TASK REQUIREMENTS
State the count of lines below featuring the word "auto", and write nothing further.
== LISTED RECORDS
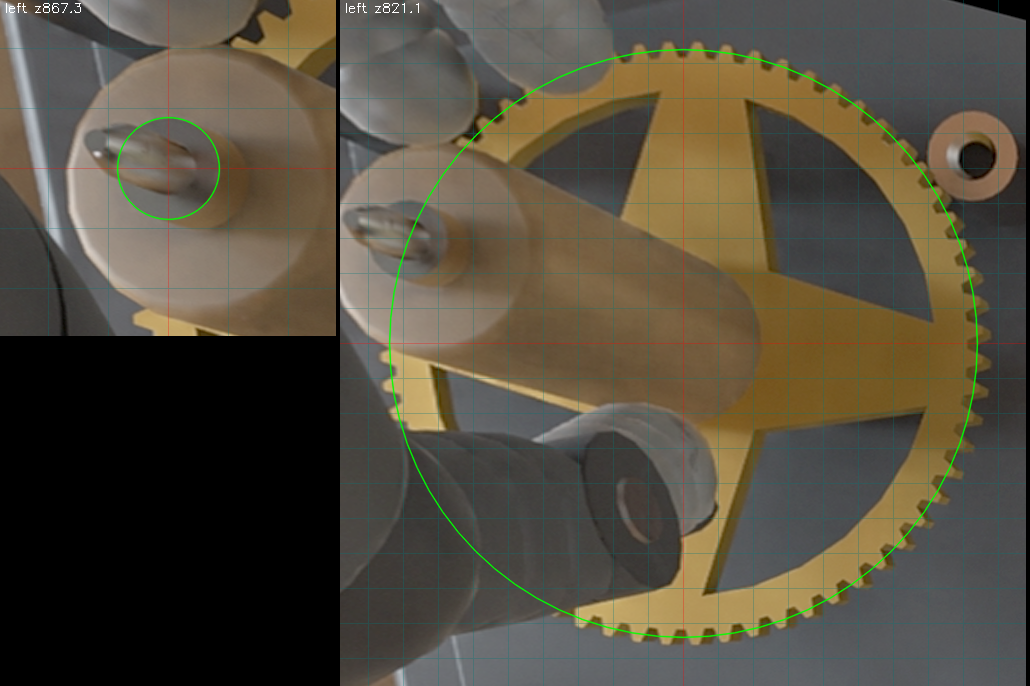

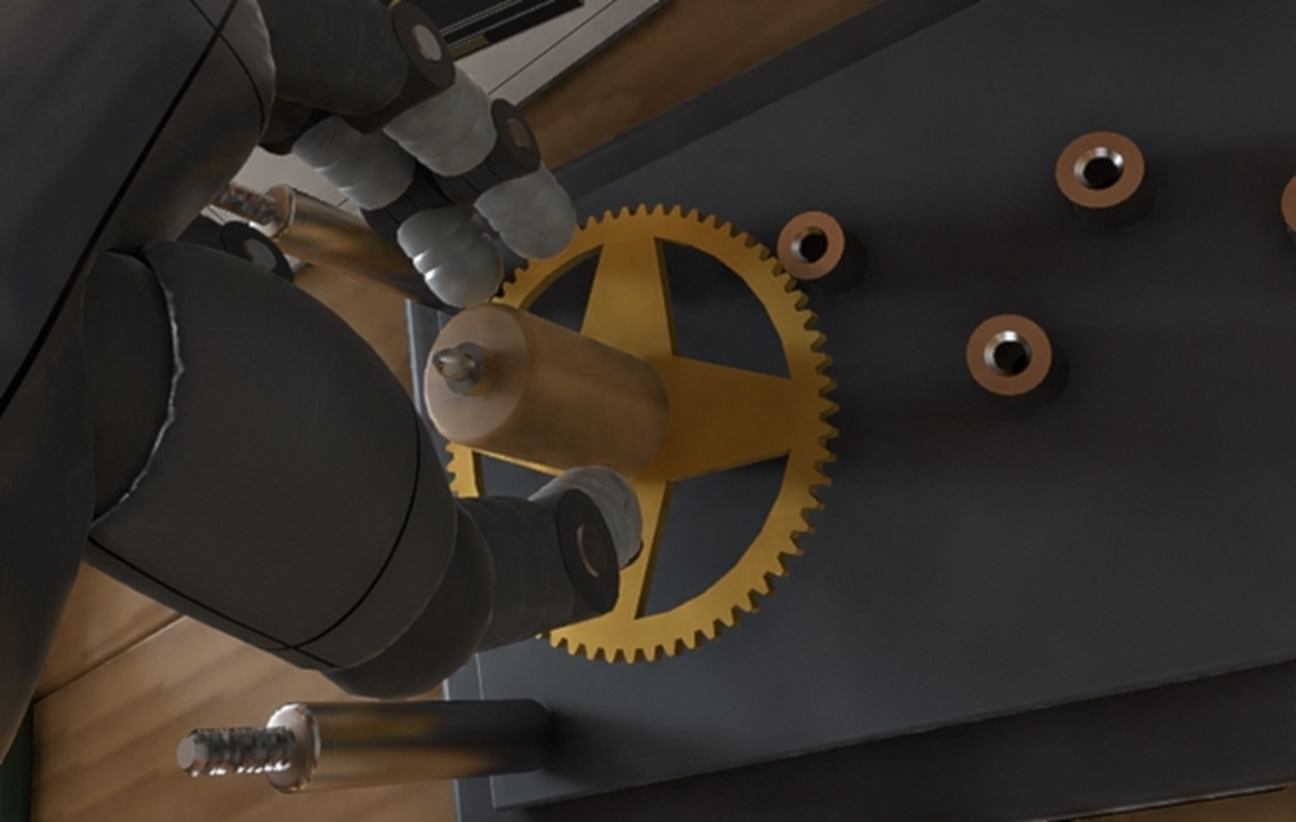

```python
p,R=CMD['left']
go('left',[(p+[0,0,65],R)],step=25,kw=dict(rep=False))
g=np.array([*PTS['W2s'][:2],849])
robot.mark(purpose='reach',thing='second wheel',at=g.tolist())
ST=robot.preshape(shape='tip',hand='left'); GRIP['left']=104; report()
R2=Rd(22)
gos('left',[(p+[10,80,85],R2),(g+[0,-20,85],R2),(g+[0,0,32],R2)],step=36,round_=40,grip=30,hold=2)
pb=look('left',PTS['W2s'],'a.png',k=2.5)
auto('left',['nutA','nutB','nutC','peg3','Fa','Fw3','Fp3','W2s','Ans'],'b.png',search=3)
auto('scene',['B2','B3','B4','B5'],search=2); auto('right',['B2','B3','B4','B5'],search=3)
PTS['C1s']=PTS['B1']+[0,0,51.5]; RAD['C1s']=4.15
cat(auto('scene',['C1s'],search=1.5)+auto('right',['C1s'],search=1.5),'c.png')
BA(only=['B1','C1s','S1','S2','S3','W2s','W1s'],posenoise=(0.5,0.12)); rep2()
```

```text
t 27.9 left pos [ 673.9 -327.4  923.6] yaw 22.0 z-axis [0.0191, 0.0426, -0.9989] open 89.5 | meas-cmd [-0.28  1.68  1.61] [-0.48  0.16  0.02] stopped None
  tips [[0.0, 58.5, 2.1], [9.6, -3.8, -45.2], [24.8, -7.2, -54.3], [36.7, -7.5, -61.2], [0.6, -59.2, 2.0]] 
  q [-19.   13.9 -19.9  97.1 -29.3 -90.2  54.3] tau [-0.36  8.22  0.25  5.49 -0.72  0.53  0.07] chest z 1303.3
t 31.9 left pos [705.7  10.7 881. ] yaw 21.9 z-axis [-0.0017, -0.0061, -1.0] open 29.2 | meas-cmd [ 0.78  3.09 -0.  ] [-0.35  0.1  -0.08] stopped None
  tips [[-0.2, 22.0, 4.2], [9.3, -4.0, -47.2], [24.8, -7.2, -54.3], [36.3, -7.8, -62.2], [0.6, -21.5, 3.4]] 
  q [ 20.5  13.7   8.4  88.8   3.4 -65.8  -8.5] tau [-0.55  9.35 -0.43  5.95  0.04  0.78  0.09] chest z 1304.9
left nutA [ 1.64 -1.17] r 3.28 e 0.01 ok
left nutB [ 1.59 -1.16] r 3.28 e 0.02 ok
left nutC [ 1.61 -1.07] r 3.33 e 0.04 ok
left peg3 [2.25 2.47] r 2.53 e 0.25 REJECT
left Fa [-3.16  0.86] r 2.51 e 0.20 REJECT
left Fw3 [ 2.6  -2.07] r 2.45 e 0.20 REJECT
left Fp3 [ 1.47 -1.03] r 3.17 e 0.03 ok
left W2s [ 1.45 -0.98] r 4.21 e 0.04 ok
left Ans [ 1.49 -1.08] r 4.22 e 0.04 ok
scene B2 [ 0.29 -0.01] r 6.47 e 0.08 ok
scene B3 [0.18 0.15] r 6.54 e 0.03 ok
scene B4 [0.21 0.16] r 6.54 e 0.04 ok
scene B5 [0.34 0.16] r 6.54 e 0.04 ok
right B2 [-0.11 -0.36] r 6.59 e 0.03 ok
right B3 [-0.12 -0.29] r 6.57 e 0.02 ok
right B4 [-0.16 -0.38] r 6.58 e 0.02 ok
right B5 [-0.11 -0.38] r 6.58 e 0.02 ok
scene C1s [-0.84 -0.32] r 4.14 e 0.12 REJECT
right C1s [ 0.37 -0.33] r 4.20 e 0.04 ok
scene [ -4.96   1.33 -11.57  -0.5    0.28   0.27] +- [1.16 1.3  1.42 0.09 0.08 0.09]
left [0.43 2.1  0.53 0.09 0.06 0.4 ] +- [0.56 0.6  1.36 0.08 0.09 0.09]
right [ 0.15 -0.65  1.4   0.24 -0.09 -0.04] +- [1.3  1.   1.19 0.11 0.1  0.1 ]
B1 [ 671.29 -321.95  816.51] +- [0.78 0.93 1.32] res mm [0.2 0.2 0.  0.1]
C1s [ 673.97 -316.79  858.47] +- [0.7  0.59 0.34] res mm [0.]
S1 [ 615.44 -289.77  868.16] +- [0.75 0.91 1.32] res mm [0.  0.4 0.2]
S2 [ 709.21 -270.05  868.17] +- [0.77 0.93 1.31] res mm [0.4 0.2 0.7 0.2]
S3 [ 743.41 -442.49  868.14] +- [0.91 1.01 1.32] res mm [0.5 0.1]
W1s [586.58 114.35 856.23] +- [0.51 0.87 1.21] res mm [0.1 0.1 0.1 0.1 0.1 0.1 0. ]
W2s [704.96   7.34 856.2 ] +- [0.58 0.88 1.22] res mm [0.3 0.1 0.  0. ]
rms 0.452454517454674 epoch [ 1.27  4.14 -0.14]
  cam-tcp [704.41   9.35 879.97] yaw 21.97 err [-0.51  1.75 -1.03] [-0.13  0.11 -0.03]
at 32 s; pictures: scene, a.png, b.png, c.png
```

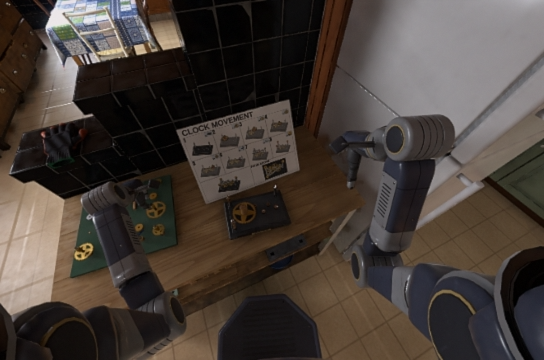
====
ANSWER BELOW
3